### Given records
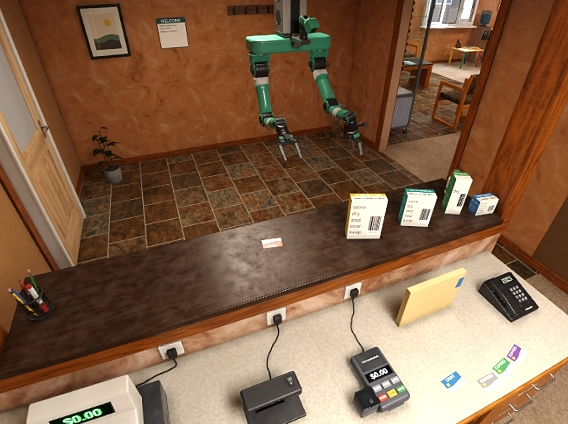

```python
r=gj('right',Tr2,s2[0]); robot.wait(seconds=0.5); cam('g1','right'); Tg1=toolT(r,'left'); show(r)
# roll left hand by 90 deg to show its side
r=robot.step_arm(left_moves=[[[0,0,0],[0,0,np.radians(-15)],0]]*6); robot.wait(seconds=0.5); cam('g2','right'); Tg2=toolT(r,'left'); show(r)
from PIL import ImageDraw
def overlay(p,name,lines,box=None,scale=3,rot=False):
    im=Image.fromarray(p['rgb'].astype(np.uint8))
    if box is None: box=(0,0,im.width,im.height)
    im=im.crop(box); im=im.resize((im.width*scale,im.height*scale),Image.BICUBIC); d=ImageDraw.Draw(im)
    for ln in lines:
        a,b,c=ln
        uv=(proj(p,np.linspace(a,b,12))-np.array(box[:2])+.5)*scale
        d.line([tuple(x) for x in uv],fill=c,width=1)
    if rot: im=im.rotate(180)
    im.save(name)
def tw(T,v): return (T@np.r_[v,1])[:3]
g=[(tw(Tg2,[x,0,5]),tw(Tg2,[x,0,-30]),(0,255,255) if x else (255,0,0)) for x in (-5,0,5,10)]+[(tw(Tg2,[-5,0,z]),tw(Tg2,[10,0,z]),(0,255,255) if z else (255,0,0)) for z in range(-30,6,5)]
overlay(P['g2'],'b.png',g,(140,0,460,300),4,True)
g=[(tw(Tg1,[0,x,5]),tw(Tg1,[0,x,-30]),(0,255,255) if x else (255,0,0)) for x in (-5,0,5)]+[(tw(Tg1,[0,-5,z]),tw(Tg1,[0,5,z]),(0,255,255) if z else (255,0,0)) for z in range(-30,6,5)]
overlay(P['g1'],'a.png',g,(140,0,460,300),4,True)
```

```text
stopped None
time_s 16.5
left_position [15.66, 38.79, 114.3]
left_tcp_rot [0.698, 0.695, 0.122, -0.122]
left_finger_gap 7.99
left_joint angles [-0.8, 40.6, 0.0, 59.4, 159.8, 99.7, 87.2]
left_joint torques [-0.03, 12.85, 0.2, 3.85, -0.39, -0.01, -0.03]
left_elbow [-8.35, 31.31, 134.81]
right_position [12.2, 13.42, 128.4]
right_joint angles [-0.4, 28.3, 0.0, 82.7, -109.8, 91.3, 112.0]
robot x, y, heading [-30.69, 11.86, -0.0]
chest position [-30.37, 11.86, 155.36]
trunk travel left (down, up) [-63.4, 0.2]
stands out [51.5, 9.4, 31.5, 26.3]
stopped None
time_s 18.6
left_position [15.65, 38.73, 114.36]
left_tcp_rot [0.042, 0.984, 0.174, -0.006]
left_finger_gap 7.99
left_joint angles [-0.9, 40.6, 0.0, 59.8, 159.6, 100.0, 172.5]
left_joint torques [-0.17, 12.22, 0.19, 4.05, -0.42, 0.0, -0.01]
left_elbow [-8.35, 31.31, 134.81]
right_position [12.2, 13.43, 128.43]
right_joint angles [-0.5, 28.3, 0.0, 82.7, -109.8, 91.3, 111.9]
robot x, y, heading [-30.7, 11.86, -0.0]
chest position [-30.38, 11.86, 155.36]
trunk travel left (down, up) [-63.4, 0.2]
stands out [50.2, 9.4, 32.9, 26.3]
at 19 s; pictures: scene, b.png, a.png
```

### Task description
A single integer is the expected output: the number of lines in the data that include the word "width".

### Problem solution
3